Savarin

LUCIANO CAPURRO

CARBALLO

ARA SOLIS | O |

06 ene 2005 . Actualizado a las 06:00 h.

JEAN ANTHELME Brillat-Savarin era un hombre orgulloso de sus finas pantorrillas, piernas de gacela sobre las que surgía un estómago prominente. Su Fisiología del gusto no es sólo un libro de gastronomía, sino un templo filosófico de la reflexión de sobremesa. Decía Savarin que a las mujeres que quisieran hacer dieta les aconsejaba beber vino blanco a pasto (sic), pero no desayunarse con vinagre, una costumbre de las lánguidas damas parisinas de finales del XVIII que a veces las llevaba a la tumba en su anoréxica búsqueda de la delgadez extrema. Savarin no quería saber nada de dietas. Había intentado ocultar su panza con un corsé pero reconocía que aquella prisión no era para él. Lo suyo era sentarse a la mesa y comerse capones trufados hasta parecer esferas.
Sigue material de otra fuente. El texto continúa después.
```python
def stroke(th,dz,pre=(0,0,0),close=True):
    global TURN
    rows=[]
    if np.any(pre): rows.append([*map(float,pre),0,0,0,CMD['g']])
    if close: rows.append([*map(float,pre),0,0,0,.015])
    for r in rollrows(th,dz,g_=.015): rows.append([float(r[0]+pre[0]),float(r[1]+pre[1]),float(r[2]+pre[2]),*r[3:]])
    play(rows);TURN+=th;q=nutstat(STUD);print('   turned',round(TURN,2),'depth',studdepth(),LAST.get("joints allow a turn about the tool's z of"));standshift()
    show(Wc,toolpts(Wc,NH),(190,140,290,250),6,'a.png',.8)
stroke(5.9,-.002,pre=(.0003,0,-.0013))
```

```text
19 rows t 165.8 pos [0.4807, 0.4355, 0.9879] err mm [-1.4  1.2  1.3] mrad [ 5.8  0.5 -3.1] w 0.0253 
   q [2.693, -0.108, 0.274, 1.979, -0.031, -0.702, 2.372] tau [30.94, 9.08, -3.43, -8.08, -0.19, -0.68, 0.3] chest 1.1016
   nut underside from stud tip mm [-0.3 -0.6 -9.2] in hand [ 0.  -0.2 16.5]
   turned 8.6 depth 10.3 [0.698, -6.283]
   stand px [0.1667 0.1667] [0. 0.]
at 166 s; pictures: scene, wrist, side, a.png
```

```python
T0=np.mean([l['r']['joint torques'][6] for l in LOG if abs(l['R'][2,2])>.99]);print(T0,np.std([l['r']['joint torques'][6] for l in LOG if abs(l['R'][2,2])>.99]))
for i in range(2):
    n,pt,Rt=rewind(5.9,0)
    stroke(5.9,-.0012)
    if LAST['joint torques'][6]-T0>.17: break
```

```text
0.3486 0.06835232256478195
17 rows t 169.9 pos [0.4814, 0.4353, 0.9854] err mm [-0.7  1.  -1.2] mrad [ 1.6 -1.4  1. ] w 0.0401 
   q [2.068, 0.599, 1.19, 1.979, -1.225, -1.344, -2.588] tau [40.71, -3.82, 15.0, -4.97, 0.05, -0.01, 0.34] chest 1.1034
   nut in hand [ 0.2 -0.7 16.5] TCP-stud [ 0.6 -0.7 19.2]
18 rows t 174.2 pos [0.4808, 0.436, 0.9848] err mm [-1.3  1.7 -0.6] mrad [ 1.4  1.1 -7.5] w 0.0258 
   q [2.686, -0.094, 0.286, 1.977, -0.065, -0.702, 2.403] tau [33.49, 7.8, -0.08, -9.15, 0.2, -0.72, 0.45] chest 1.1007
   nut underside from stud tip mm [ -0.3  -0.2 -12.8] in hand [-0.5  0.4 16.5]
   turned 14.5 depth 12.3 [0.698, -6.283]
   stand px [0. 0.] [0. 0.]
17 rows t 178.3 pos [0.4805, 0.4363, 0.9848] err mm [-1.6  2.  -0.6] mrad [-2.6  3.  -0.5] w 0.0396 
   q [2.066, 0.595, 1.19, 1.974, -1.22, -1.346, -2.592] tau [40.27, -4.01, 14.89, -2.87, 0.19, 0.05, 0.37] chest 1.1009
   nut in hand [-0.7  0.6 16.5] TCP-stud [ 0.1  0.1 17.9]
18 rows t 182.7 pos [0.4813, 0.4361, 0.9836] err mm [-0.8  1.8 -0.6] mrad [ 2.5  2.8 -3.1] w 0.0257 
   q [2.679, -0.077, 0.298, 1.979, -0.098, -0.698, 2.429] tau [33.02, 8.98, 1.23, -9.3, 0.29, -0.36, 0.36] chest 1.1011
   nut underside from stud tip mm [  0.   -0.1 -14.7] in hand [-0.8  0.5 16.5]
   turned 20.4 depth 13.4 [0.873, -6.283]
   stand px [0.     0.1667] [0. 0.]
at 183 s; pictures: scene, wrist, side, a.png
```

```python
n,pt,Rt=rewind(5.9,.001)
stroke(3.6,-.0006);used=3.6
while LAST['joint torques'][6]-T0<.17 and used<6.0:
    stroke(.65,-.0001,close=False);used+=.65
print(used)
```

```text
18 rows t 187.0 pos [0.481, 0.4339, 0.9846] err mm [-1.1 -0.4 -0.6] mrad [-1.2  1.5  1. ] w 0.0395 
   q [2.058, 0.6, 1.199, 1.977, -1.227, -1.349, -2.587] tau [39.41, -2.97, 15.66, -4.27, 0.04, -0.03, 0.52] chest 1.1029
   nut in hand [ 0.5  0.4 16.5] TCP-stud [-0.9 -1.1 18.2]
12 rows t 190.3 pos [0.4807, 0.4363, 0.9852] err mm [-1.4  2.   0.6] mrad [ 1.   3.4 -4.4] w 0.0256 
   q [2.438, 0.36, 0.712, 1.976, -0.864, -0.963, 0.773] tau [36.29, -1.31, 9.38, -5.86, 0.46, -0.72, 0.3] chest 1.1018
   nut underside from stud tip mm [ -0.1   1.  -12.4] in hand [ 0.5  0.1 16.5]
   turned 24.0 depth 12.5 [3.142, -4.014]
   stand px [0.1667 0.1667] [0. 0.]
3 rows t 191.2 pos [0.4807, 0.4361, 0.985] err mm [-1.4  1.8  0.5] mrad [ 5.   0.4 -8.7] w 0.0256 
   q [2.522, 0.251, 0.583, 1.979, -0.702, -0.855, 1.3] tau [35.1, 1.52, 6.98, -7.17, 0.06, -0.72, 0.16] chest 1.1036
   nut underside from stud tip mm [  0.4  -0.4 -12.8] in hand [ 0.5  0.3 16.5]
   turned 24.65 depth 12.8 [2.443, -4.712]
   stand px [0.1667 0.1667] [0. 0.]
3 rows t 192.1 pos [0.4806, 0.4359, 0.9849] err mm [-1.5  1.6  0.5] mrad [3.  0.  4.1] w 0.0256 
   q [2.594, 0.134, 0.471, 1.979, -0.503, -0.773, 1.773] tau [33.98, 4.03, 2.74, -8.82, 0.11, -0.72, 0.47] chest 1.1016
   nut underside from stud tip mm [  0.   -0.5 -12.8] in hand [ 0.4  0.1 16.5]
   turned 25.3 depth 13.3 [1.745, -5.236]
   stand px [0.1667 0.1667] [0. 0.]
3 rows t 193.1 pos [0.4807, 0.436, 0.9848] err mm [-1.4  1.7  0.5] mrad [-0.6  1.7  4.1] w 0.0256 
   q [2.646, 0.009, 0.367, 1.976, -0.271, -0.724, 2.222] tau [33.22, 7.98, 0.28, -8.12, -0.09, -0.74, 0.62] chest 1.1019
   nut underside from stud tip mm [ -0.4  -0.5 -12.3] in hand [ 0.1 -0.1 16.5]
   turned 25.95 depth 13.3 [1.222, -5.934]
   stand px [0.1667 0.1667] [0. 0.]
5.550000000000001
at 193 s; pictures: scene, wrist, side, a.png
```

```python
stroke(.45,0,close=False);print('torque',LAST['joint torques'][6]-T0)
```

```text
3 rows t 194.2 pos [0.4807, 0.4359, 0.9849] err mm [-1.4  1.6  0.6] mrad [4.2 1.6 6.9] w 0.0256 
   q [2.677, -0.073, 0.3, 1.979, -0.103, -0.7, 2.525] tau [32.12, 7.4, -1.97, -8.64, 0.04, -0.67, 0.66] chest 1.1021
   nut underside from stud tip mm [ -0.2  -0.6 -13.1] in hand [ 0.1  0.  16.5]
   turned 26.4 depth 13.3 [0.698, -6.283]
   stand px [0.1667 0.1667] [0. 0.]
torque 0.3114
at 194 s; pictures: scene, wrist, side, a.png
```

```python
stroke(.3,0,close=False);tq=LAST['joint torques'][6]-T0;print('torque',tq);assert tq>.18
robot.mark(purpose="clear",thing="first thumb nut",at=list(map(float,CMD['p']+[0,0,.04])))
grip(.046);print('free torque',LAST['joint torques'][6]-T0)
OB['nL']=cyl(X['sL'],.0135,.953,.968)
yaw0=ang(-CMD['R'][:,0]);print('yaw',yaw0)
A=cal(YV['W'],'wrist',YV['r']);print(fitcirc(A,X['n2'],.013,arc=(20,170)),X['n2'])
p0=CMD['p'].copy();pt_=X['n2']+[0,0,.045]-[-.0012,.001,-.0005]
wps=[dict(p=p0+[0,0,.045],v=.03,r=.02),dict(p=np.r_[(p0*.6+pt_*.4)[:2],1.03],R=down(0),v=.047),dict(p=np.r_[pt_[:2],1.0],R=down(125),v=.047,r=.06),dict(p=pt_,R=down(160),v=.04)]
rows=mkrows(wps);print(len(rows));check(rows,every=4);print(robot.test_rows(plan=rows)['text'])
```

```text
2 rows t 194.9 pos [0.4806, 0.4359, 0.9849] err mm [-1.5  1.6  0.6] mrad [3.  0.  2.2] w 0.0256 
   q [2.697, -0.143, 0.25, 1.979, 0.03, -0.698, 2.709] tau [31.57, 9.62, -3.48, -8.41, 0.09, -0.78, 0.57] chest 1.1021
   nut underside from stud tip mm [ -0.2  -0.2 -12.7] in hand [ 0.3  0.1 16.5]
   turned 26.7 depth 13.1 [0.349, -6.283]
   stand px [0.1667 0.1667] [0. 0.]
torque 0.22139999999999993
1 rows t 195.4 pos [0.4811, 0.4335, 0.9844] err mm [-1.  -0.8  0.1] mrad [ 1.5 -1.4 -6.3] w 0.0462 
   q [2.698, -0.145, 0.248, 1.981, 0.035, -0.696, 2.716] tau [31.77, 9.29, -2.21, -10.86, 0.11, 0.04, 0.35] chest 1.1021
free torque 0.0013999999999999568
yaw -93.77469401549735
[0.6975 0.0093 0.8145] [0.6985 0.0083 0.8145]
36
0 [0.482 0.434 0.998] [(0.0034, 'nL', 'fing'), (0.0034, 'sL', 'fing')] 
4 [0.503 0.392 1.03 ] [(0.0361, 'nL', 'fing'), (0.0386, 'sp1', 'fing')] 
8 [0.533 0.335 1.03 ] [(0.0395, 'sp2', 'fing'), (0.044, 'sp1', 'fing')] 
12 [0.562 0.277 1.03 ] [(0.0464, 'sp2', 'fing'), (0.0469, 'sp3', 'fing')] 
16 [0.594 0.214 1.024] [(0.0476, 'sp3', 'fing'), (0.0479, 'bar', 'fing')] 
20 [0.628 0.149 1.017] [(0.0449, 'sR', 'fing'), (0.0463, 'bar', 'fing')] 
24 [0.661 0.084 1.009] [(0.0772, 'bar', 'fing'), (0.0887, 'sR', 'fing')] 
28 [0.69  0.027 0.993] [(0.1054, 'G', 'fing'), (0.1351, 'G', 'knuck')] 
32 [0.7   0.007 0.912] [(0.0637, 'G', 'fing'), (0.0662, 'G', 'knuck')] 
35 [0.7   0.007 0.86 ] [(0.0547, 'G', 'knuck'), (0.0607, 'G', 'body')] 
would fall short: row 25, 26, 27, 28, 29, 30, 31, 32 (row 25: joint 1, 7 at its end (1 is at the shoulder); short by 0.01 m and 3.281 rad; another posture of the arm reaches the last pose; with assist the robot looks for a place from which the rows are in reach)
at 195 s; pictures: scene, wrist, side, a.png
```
Decía que el ser humano se caracterizaba por dos cosas: por una curiosidad innata y por su gusto por los licores y productos derivados de la fermentación. Lo quiero imaginar algo piripi contándole tales teorías a los marineros de Malpica y negociando con ellos el precio del rodaballo y la langosta, o corriendo con sus finas pantorrillas por los montes de Vimianzo detrás de un jabalí para convencerlo de que su mejor opción vital es la de acabar en una cazuela.